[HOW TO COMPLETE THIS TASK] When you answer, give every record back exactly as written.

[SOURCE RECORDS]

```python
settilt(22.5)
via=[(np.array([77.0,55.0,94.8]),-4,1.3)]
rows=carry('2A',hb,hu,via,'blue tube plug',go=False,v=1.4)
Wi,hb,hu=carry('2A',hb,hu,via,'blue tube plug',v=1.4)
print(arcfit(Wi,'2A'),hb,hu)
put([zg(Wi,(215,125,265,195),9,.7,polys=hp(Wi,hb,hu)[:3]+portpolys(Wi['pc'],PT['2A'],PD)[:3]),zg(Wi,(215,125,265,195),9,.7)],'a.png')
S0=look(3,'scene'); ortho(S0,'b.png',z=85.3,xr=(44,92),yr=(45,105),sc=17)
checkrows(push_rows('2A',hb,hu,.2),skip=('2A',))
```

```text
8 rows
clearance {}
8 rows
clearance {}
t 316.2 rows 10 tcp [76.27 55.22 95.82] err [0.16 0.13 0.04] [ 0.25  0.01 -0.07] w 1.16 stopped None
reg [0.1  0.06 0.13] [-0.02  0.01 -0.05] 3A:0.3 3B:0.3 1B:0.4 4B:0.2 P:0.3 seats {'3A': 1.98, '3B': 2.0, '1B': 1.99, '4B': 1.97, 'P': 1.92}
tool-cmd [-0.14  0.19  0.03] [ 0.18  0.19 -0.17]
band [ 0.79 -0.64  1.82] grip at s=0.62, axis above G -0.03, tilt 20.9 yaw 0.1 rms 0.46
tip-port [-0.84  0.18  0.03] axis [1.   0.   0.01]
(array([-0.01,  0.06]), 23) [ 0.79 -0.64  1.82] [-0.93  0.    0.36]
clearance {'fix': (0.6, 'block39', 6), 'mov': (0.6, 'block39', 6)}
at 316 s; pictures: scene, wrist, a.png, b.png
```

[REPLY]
```python
settilt(22.5)
via=[(np.array([77.0,55.0,94.8]),-4,1.3)]
rows=carry('2A',hb,hu,via,'blue tube plug',go=False,v=1.4)
Wi,hb,hu=carry('2A',hb,hu,via,'blue tube plug',v=1.4)
print(arcfit(Wi,'2A'),hb,hu)
put([zg(Wi,(215,125,265,195),9,.7,polys=hp(Wi,hb,hu)[:3]+portpolys(Wi['pc'],PT['2A'],PD)[:3]),zg(Wi,(215,125,265,195),9,.7)],'a.png')
S0=look(3,'scene'); ortho(S0,'b.png',z=85.3,xr=(44,92),yr=(45,105),sc=17)
checkrows(push_rows('2A',hb,hu,.2),skip=('2A',))
```

```text
8 rows
clearance {}
8 rows
clearance {}
t 316.2 rows 10 tcp [76.27 55.22 95.82] err [0.16 0.13 0.04] [ 0.25  0.01 -0.07] w 1.16 stopped None
reg [0.1  0.06 0.13] [-0.02  0.01 -0.05] 3A:0.3 3B:0.3 1B:0.4 4B:0.2 P:0.3 seats {'3A': 1.98, '3B': 2.0, '1B': 1.99, '4B': 1.97, 'P': 1.92}
tool-cmd [-0.14  0.19  0.03] [ 0.18  0.19 -0.17]
band [ 0.79 -0.64  1.82] grip at s=0.62, axis above G -0.03, tilt 20.9 yaw 0.1 rms 0.46
tip-port [-0.84  0.18  0.03] axis [1.   0.   0.01]
(array([-0.01,  0.06]), 23) [ 0.79 -0.64  1.82] [-0.93  0.    0.36]
clearance {'fix': (0.6, 'block39', 6), 'mov': (0.6, 'block39', 6)}
at 316 s; pictures: scene, wrist, a.png, b.png
```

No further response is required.